All protected routes are guarded by Clerk middleware. The middleware runs on the Edge Runtime for minimal latency. It checks for a valid session before any page code executes.

Webhook Verification

  • Stripe: Every webhook request is verified using stripe.webhooks.constructEvent() with the STRIPE_WEBHOOK_SECRET. Invalid signatures return a 400 error.
  • Clerk: Webhook requests include svix-id, svix-timestamp, and svix-signature headers for verification.

Rate Limiting

The rateLimit() function in src/lib/rate-limit.ts provides in-memory rate limiting. Default: 10 requests per 60 seconds per key.

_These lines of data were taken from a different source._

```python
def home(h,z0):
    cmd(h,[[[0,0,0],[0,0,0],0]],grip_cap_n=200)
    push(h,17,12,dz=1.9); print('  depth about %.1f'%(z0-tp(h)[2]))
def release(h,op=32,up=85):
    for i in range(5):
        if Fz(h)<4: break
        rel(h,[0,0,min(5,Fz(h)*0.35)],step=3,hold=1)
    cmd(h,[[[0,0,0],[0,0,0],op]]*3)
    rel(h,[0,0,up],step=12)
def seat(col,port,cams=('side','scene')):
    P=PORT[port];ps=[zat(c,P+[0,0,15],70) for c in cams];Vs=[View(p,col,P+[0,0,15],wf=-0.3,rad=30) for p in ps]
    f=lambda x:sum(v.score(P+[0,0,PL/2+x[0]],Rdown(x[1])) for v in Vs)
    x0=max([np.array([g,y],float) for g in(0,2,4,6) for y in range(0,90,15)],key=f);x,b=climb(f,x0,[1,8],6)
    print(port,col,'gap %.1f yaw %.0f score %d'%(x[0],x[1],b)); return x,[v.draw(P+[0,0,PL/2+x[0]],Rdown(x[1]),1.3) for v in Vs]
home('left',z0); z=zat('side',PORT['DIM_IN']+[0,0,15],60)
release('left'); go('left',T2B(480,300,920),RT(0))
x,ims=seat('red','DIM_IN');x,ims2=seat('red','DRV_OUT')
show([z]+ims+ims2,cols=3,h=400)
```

const { success } = rateLimit(userId, 10, 60_000);
if (!success) {
  return NextResponse.json({ error: "Rate limited" }, { status: 429 });
}

Input Validation

Use Zod schemas to validate all user input in API routes:

import { z } from "zod";

const schema = z.object({
  name: z.string().min(1).max(100),
  email: z.string().email(),
});

const result = schema.safeParse(body);
if (!result.success) {
  return NextResponse.json({ error: result.error }, { status: 400 });
}

# Performance

  • Server Components by Default — All pages are Server Components unless explicitly marked with "use client". Zero client-side JavaScript for pages that don't need interactivity.
  • Edge Middleware — Clerk middleware runs on the Edge Runtime, providing sub-millisecond auth checks at CDN locations worldwide.
  • Static Generation — Blog posts are statically generated from MDX at build time. Marketing pages with no dynamic data can be statically cached.
  • Database Efficiency — Prisma client is a singleton to avoid connection pool exhaustion. Unique constraints on frequently queried fields.
  • Lazy Imports — Heavy client-side libraries should be dynamically imported with next/dynamic.